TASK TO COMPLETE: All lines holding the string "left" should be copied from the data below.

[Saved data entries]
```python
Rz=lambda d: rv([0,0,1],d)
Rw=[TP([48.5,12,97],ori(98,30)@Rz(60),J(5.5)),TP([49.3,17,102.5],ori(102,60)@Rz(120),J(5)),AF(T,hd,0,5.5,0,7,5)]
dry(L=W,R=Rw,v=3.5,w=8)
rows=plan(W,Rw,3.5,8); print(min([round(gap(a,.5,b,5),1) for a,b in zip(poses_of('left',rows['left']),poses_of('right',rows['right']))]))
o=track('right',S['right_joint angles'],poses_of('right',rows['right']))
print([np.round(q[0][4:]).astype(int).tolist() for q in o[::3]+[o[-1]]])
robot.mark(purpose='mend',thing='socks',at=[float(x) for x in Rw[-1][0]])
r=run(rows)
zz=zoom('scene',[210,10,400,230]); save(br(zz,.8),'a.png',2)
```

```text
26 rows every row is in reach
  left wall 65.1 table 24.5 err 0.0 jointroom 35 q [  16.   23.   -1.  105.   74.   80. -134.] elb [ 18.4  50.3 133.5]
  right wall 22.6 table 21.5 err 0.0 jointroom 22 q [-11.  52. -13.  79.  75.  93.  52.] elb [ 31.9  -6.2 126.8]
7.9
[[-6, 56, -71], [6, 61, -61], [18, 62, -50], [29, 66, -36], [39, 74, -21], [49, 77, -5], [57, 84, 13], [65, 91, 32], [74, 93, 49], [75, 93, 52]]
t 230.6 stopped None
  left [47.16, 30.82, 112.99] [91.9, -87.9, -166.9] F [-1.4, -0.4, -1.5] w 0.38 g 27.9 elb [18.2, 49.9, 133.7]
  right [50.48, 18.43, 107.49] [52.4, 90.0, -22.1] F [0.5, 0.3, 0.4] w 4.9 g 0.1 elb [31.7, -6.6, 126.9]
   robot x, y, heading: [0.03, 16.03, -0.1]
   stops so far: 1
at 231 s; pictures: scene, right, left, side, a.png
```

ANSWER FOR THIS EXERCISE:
rows=plan(W,Rw,3.5,8); print(min([round(gap(a,.5,b,5),1) for a,b in zip(poses_of('left',rows['left']),poses_of('right',rows['right']))]))
  left wall 65.1 table 24.5 err 0.0 jointroom 35 q [  16.   23.   -1.  105.   74.   80. -134.] elb [ 18.4  50.3 133.5]
  left [47.16, 30.82, 112.99] [91.9, -87.9, -166.9] F [-1.4, -0.4, -1.5] w 0.38 g 27.9 elb [18.2, 49.9, 133.7]
at 231 s; pictures: scene, right, left, side, a.png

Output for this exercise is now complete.